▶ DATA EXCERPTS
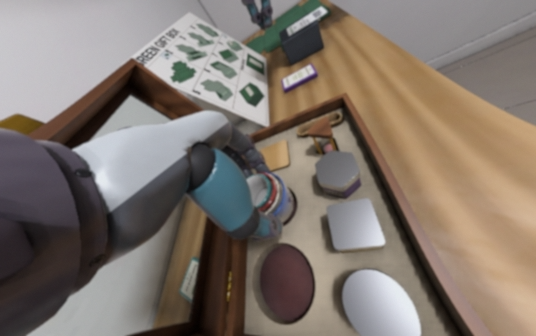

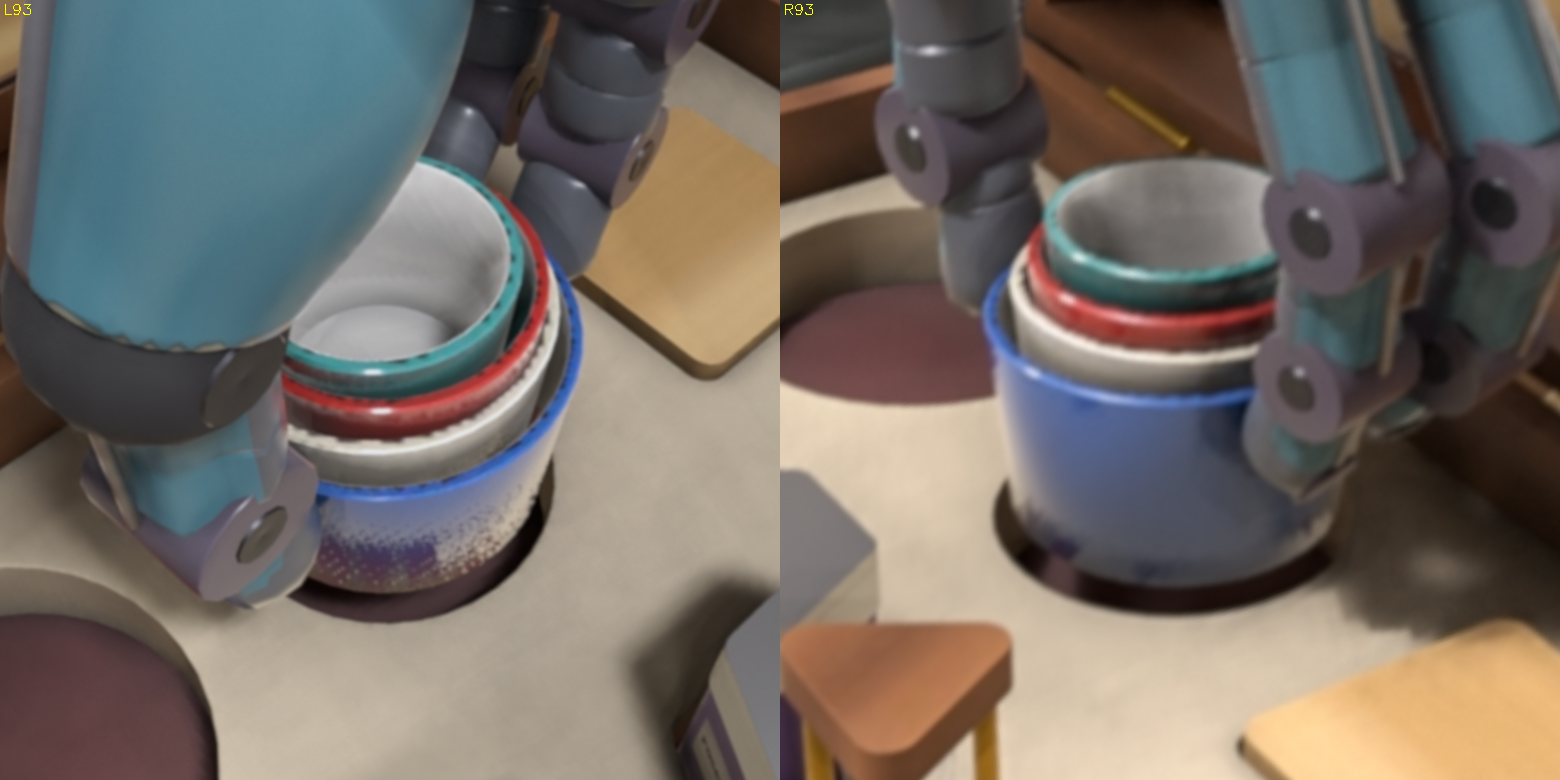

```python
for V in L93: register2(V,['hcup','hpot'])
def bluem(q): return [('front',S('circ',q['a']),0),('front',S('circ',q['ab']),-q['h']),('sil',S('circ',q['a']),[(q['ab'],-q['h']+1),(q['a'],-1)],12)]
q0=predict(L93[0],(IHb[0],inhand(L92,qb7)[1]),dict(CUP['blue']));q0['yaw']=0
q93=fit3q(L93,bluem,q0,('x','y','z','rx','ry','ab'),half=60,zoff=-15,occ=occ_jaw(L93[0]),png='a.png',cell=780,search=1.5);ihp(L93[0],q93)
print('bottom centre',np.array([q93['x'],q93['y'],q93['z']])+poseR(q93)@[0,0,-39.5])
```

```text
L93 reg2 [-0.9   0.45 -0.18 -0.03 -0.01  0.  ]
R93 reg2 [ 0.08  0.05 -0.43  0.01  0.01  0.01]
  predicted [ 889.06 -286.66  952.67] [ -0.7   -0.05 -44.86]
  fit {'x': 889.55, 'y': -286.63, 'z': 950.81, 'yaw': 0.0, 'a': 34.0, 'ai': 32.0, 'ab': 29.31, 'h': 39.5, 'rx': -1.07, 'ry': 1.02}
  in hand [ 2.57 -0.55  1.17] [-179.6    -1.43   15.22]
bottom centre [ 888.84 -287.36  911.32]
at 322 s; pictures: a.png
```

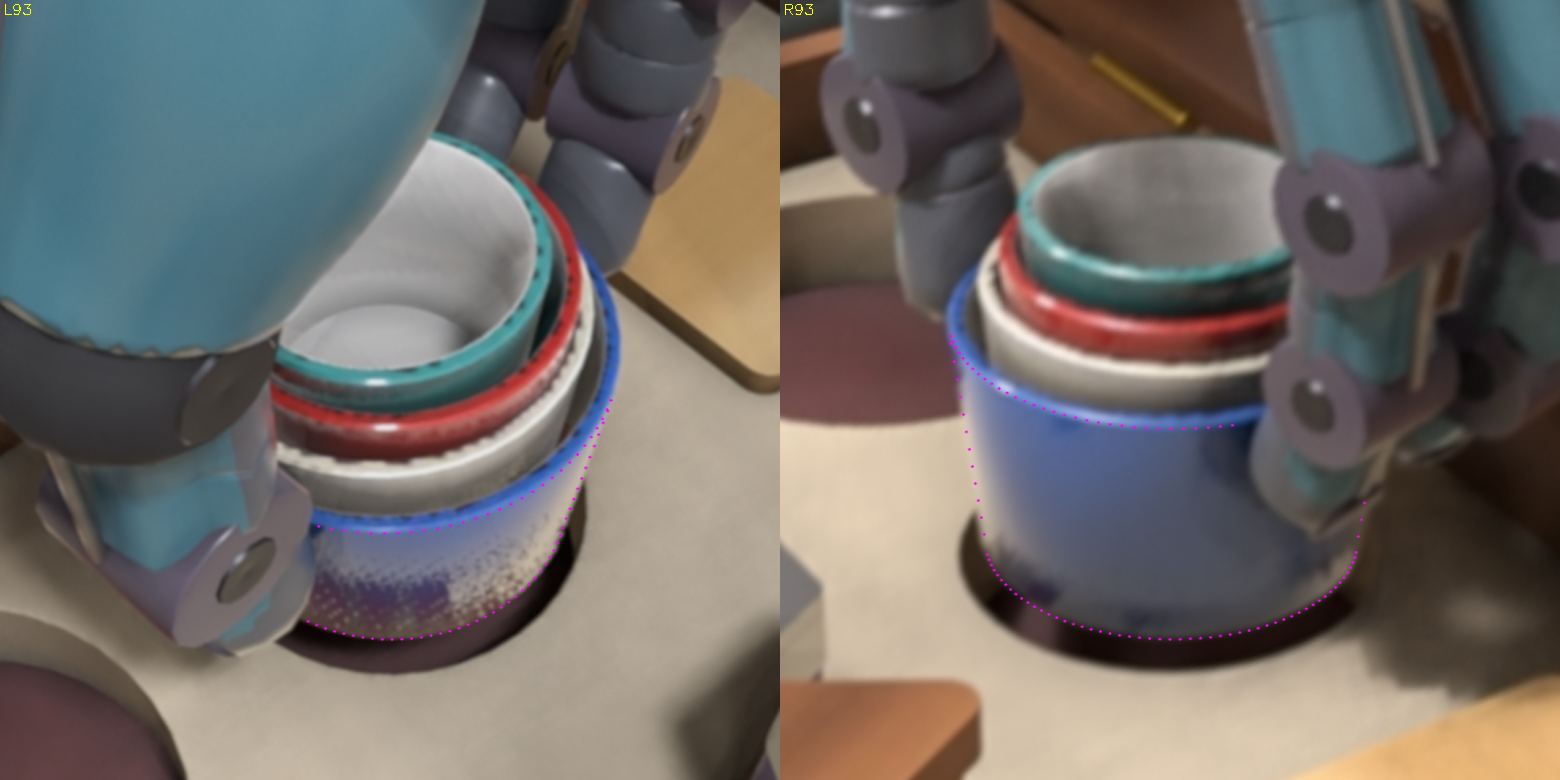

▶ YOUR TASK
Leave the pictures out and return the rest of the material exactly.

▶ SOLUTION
```python
for V in L93: register2(V,['hcup','hpot'])
def bluem(q): return [('front',S('circ',q['a']),0),('front',S('circ',q['ab']),-q['h']),('sil',S('circ',q['a']),[(q['ab'],-q['h']+1),(q['a'],-1)],12)]
q0=predict(L93[0],(IHb[0],inhand(L92,qb7)[1]),dict(CUP['blue']));q0['yaw']=0
q93=fit3q(L93,bluem,q0,('x','y','z','rx','ry','ab'),half=60,zoff=-15,occ=occ_jaw(L93[0]),png='a.png',cell=780,search=1.5);ihp(L93[0],q93)
print('bottom centre',np.array([q93['x'],q93['y'],q93['z']])+poseR(q93)@[0,0,-39.5])
```

```text
L93 reg2 [-0.9   0.45 -0.18 -0.03 -0.01  0.  ]
R93 reg2 [ 0.08  0.05 -0.43  0.01  0.01  0.01]
  predicted [ 889.06 -286.66  952.67] [ -0.7   -0.05 -44.86]
  fit {'x': 889.55, 'y': -286.63, 'z': 950.81, 'yaw': 0.0, 'a': 34.0, 'ai': 32.0, 'ab': 29.31, 'h': 39.5, 'rx': -1.07, 'ry': 1.02}
  in hand [ 2.57 -0.55  1.17] [-179.6    -1.43   15.22]
bottom centre [ 888.84 -287.36  911.32]
at 322 s; pictures: a.png
```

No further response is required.